Я зажмурилась, обвила шею Митчелла, и слезы вдруг потекли из моих глаз ручьями. Стон вырвался из горла – нет, даже не стон, а вой. Картинка, где Дерек насилует мое тело, вдруг снова встала перед глазами. Это изображение словно выжгли на моей сетчатке. Я моргала, но не могла прогнать его.
Все закружилось, как перед обмороком. Смешалось. Очертания номера гостиницы вдруг напомнили мне ту проклятую спальню в родительском доме, в которой все случилось. Лицо Митчелла вдруг на секунду обрело схожесть с лицом Дерека. Всего на секунду, но я едва не потеряла сознание от ужаса.
– Несса, – Митчелл остановился и принялся целовать мое лицо, успокаивая. – Несса, все хорошо. Иди ко мне…

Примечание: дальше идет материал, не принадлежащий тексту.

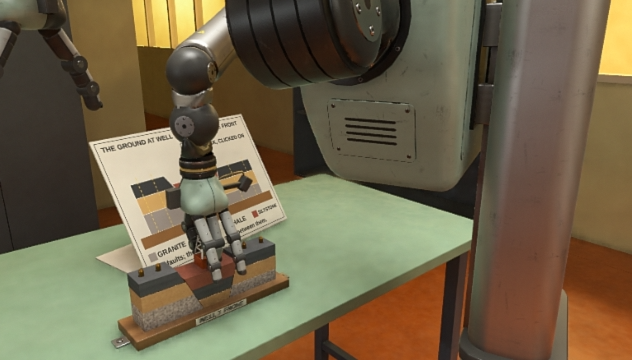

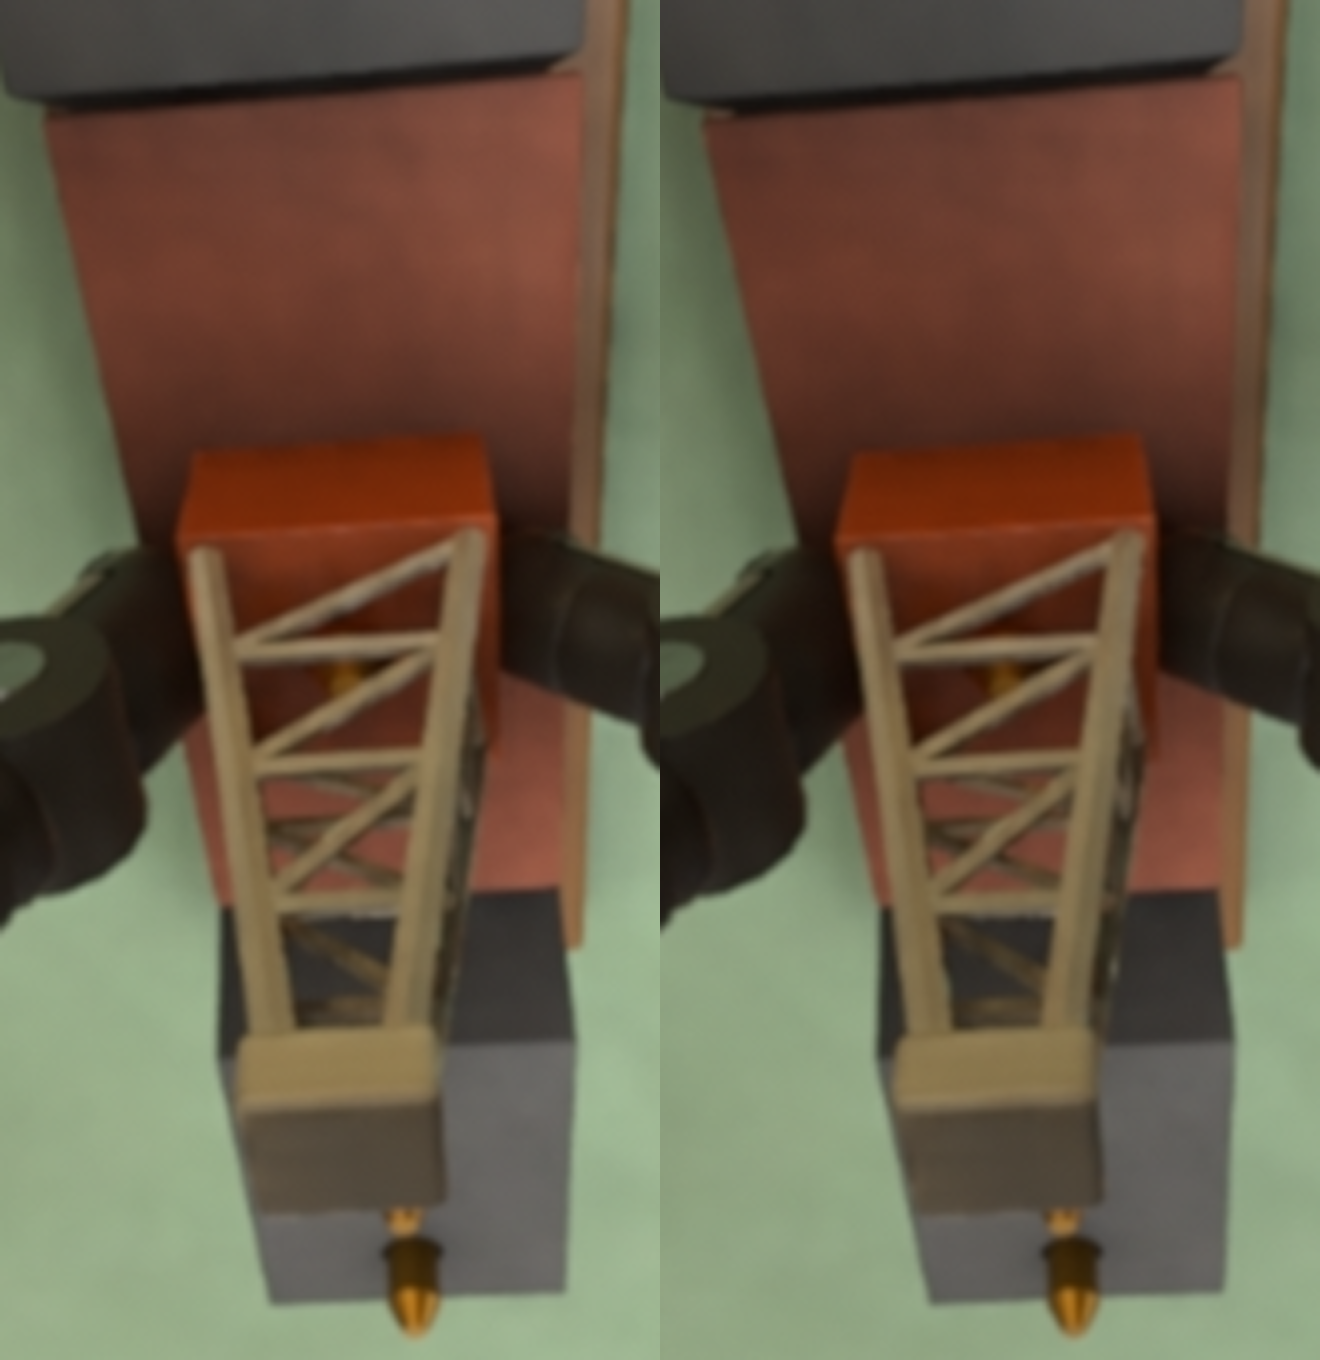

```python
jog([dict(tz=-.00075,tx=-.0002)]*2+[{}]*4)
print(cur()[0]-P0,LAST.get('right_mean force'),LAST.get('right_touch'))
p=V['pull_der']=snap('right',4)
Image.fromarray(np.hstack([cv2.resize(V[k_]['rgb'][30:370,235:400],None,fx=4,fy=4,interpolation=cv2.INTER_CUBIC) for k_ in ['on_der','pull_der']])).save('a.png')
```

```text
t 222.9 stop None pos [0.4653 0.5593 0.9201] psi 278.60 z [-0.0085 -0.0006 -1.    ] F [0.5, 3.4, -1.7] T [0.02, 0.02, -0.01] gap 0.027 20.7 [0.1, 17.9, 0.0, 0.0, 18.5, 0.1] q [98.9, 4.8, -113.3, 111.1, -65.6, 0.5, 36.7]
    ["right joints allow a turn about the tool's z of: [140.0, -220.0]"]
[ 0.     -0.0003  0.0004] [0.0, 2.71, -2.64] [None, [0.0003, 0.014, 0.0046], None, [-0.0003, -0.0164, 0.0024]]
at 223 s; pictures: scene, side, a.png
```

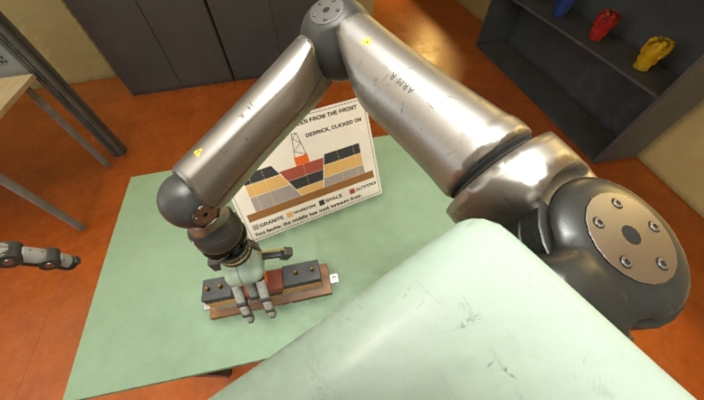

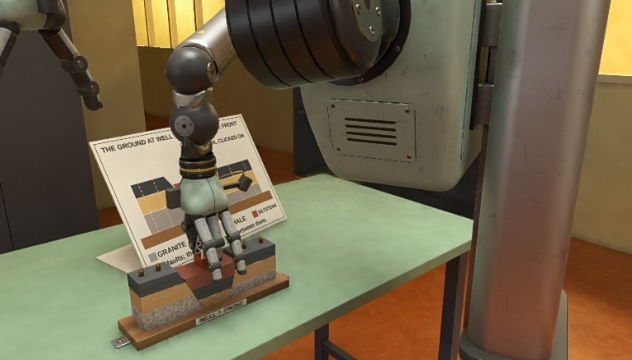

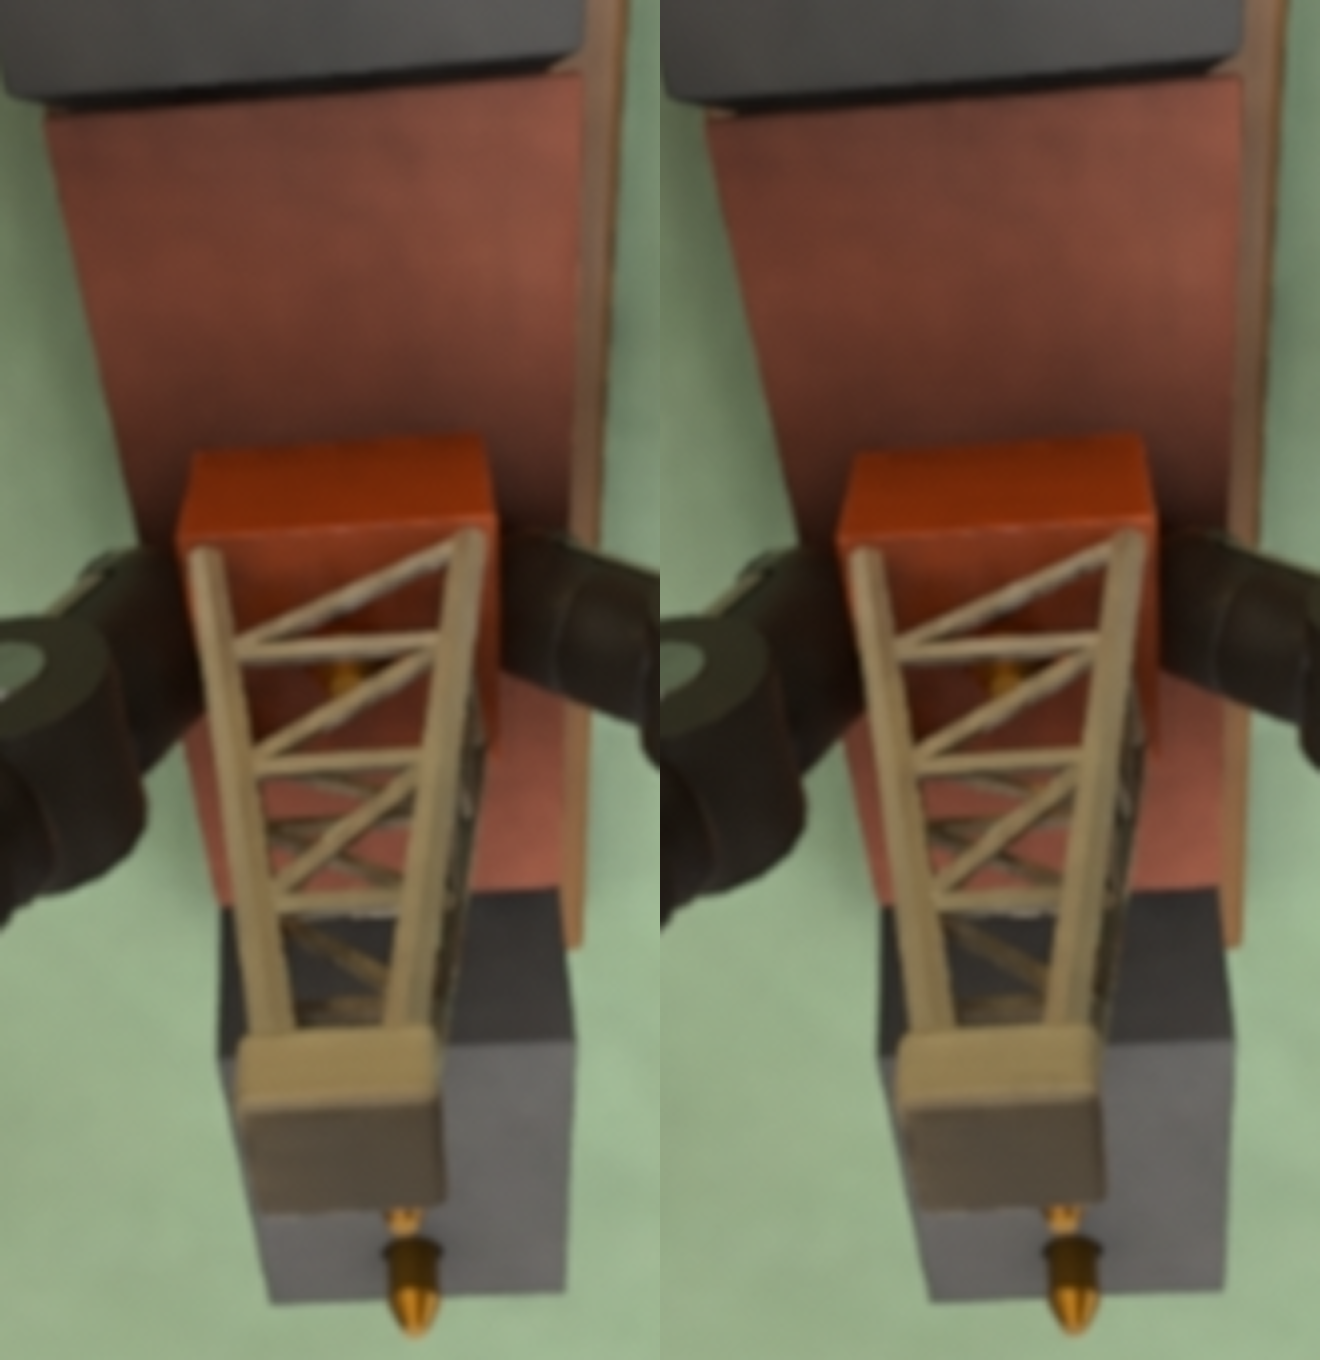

Его нежность была непостижимой. Его терпение и любовь казались какой-то абсурдной, сказочной роскошью. Я словно была жалкой бродяжкой, а он раз за разом протягивал мне золотые слитки: «Возьми. Возьми еще. Тебе же нужно. А мне не жаль». Ему и правда было не жаль, но я не могла перестать думать, что не заслуживаю все это. Что я просто самозванка, не достойная ржавой ложки, не то что золота.
– Продолжай, – взмолилась я, зажмуриваясь и прижимая к себе его бедра.
Я не собиралась останавливаться. Не была готова к еще одному краху.
– Давай мы сделаем паузу, я приготовлю ванну, мы просто полежим в ней вместе, – предложил он.
– Не останавливайся! – выпалила я, по-прежнему не раскрывая глаз. – Мне нужно сделать это.
– У тебя снова паническая атака, я не могу…
– Да просто трахни меня, Митчелл! Черт возьми, неужели это так сложно?!
Мне было страшно снова глянуть на его лицо, я боялась, что снова увижу сходство с Дереком, – поэтому я повернулась к нему спиной, встала на четвереньки и попросила еще раз:
– Если ты любишь меня, то сделай это. Я хочу этого! Неужели ты откажешь мне?!
Он не мог отказать. Снова погрузился в меня, его руки сжали мои бедра. Я выгнула спину, приспосабливаясь к его ритму. Все глубже и глубже. Быстрее и быстрее. Слезы снова потекли из глаз. Движения Митчелла начали причинять кошмарную боль. От былого блаженства и следа не осталось. Я снова была сухой, как песок в пустыне. Будто и не женщина вовсе, а дерево, камень, труп.